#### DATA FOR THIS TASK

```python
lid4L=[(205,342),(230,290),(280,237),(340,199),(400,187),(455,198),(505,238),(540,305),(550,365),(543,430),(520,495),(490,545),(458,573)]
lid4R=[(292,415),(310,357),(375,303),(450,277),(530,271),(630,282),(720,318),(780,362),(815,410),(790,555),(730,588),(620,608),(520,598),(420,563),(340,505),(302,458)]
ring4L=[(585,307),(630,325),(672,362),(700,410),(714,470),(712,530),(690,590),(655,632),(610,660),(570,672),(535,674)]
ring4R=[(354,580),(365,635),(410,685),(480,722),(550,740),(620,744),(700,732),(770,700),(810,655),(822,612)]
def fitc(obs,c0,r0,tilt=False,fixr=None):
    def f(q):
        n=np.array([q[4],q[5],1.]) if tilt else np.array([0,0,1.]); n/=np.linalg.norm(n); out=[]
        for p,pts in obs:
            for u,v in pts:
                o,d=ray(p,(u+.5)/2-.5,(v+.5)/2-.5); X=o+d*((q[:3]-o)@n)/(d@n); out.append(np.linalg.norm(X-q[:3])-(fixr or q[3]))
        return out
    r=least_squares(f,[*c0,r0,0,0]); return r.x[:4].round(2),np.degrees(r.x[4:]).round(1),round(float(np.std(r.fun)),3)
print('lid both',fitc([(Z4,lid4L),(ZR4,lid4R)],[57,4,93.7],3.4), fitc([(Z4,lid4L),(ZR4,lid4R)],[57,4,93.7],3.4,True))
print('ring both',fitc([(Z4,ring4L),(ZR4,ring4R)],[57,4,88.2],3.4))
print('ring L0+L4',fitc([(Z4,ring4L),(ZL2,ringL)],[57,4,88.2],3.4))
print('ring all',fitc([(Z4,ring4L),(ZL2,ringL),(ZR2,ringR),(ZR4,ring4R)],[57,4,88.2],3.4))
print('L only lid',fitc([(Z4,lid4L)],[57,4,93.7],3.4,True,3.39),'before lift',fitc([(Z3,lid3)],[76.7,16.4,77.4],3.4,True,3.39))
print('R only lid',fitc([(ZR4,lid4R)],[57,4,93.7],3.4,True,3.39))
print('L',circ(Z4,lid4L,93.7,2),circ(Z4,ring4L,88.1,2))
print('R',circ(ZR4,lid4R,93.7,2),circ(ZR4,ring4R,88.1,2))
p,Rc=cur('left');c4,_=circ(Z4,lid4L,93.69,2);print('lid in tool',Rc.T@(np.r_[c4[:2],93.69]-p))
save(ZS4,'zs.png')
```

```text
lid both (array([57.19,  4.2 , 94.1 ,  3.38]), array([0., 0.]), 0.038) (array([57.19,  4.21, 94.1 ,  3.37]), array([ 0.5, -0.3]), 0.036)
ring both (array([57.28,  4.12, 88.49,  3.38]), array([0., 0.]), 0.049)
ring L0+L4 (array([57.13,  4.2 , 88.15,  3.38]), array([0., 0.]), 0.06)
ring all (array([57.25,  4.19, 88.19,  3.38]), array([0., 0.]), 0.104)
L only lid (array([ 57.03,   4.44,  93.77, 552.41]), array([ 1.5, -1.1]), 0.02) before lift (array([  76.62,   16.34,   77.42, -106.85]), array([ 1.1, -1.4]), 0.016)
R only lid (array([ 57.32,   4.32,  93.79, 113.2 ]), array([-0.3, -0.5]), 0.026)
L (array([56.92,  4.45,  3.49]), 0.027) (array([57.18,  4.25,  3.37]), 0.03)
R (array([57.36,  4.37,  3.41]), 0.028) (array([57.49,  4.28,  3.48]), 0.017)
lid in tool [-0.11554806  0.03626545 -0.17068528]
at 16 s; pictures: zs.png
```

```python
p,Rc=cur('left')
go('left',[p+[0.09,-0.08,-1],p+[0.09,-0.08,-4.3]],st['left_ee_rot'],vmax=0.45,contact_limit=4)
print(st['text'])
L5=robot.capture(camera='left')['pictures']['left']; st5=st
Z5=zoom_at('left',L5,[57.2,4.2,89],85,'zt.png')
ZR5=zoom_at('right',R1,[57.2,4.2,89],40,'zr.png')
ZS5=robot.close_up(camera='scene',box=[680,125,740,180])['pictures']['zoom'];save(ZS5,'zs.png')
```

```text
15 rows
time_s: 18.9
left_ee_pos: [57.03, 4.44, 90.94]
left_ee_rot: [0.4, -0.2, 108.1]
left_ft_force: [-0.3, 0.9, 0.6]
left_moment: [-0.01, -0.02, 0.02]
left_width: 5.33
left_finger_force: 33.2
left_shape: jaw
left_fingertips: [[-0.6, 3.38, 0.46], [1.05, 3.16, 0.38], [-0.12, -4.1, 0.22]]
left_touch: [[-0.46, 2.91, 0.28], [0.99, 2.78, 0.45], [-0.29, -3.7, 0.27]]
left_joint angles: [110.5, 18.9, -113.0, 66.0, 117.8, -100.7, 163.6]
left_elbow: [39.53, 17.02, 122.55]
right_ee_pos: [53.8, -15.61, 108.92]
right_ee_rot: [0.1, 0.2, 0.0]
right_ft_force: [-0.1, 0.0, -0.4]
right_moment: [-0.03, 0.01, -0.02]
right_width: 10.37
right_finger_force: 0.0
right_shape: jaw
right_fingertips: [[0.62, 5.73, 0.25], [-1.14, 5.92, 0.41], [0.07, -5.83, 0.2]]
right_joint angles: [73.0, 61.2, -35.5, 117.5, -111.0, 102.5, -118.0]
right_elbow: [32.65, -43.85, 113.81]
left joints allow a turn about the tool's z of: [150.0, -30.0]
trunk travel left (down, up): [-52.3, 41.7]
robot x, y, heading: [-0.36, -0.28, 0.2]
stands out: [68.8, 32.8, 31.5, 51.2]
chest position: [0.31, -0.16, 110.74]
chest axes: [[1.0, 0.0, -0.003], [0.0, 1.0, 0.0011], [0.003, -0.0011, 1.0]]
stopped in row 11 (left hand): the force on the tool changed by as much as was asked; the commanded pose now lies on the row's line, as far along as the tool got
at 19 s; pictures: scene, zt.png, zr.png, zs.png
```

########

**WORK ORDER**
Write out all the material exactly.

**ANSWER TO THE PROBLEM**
```python
lid4L=[(205,342),(230,290),(280,237),(340,199),(400,187),(455,198),(505,238),(540,305),(550,365),(543,430),(520,495),(490,545),(458,573)]
lid4R=[(292,415),(310,357),(375,303),(450,277),(530,271),(630,282),(720,318),(780,362),(815,410),(790,555),(730,588),(620,608),(520,598),(420,563),(340,505),(302,458)]
ring4L=[(585,307),(630,325),(672,362),(700,410),(714,470),(712,530),(690,590),(655,632),(610,660),(570,672),(535,674)]
ring4R=[(354,580),(365,635),(410,685),(480,722),(550,740),(620,744),(700,732),(770,700),(810,655),(822,612)]
def fitc(obs,c0,r0,tilt=False,fixr=None):
    def f(q):
        n=np.array([q[4],q[5],1.]) if tilt else np.array([0,0,1.]); n/=np.linalg.norm(n); out=[]
        for p,pts in obs:
            for u,v in pts:
                o,d=ray(p,(u+.5)/2-.5,(v+.5)/2-.5); X=o+d*((q[:3]-o)@n)/(d@n); out.append(np.linalg.norm(X-q[:3])-(fixr or q[3]))
        return out
    r=least_squares(f,[*c0,r0,0,0]); return r.x[:4].round(2),np.degrees(r.x[4:]).round(1),round(float(np.std(r.fun)),3)
print('lid both',fitc([(Z4,lid4L),(ZR4,lid4R)],[57,4,93.7],3.4), fitc([(Z4,lid4L),(ZR4,lid4R)],[57,4,93.7],3.4,True))
print('ring both',fitc([(Z4,ring4L),(ZR4,ring4R)],[57,4,88.2],3.4))
print('ring L0+L4',fitc([(Z4,ring4L),(ZL2,ringL)],[57,4,88.2],3.4))
print('ring all',fitc([(Z4,ring4L),(ZL2,ringL),(ZR2,ringR),(ZR4,ring4R)],[57,4,88.2],3.4))
print('L only lid',fitc([(Z4,lid4L)],[57,4,93.7],3.4,True,3.39),'before lift',fitc([(Z3,lid3)],[76.7,16.4,77.4],3.4,True,3.39))
print('R only lid',fitc([(ZR4,lid4R)],[57,4,93.7],3.4,True,3.39))
print('L',circ(Z4,lid4L,93.7,2),circ(Z4,ring4L,88.1,2))
print('R',circ(ZR4,lid4R,93.7,2),circ(ZR4,ring4R,88.1,2))
p,Rc=cur('left');c4,_=circ(Z4,lid4L,93.69,2);print('lid in tool',Rc.T@(np.r_[c4[:2],93.69]-p))
save(ZS4,'zs.png')
```

```text
lid both (array([57.19,  4.2 , 94.1 ,  3.38]), array([0., 0.]), 0.038) (array([57.19,  4.21, 94.1 ,  3.37]), array([ 0.5, -0.3]), 0.036)
ring both (array([57.28,  4.12, 88.49,  3.38]), array([0., 0.]), 0.049)
ring L0+L4 (array([57.13,  4.2 , 88.15,  3.38]), array([0., 0.]), 0.06)
ring all (array([57.25,  4.19, 88.19,  3.38]), array([0., 0.]), 0.104)
L only lid (array([ 57.03,   4.44,  93.77, 552.41]), array([ 1.5, -1.1]), 0.02) before lift (array([  76.62,   16.34,   77.42, -106.85]), array([ 1.1, -1.4]), 0.016)
R only lid (array([ 57.32,   4.32,  93.79, 113.2 ]), array([-0.3, -0.5]), 0.026)
L (array([56.92,  4.45,  3.49]), 0.027) (array([57.18,  4.25,  3.37]), 0.03)
R (array([57.36,  4.37,  3.41]), 0.028) (array([57.49,  4.28,  3.48]), 0.017)
lid in tool [-0.11554806  0.03626545 -0.17068528]
at 16 s; pictures: zs.png
```

```python
p,Rc=cur('left')
go('left',[p+[0.09,-0.08,-1],p+[0.09,-0.08,-4.3]],st['left_ee_rot'],vmax=0.45,contact_limit=4)
print(st['text'])
L5=robot.capture(camera='left')['pictures']['left']; st5=st
Z5=zoom_at('left',L5,[57.2,4.2,89],85,'zt.png')
ZR5=zoom_at('right',R1,[57.2,4.2,89],40,'zr.png')
ZS5=robot.close_up(camera='scene',box=[680,125,740,180])['pictures']['zoom'];save(ZS5,'zs.png')
```

```text
15 rows
time_s: 18.9
left_ee_pos: [57.03, 4.44, 90.94]
left_ee_rot: [0.4, -0.2, 108.1]
left_ft_force: [-0.3, 0.9, 0.6]
left_moment: [-0.01, -0.02, 0.02]
left_width: 5.33
left_finger_force: 33.2
left_shape: jaw
left_fingertips: [[-0.6, 3.38, 0.46], [1.05, 3.16, 0.38], [-0.12, -4.1, 0.22]]
left_touch: [[-0.46, 2.91, 0.28], [0.99, 2.78, 0.45], [-0.29, -3.7, 0.27]]
left_joint angles: [110.5, 18.9, -113.0, 66.0, 117.8, -100.7, 163.6]
left_elbow: [39.53, 17.02, 122.55]
right_ee_pos: [53.8, -15.61, 108.92]
right_ee_rot: [0.1, 0.2, 0.0]
right_ft_force: [-0.1, 0.0, -0.4]
right_moment: [-0.03, 0.01, -0.02]
right_width: 10.37
right_finger_force: 0.0
right_shape: jaw
right_fingertips: [[0.62, 5.73, 0.25], [-1.14, 5.92, 0.41], [0.07, -5.83, 0.2]]
right_joint angles: [73.0, 61.2, -35.5, 117.5, -111.0, 102.5, -118.0]
right_elbow: [32.65, -43.85, 113.81]
left joints allow a turn about the tool's z of: [150.0, -30.0]
trunk travel left (down, up): [-52.3, 41.7]
robot x, y, heading: [-0.36, -0.28, 0.2]
stands out: [68.8, 32.8, 31.5, 51.2]
chest position: [0.31, -0.16, 110.74]
chest axes: [[1.0, 0.0, -0.003], [0.0, 1.0, 0.0011], [0.003, -0.0011, 1.0]]
stopped in row 11 (left hand): the force on the tool changed by as much as was asked; the commanded pose now lies on the row's line, as far along as the tool got
at 19 s; pictures: scene, zt.png, zr.png, zs.png
```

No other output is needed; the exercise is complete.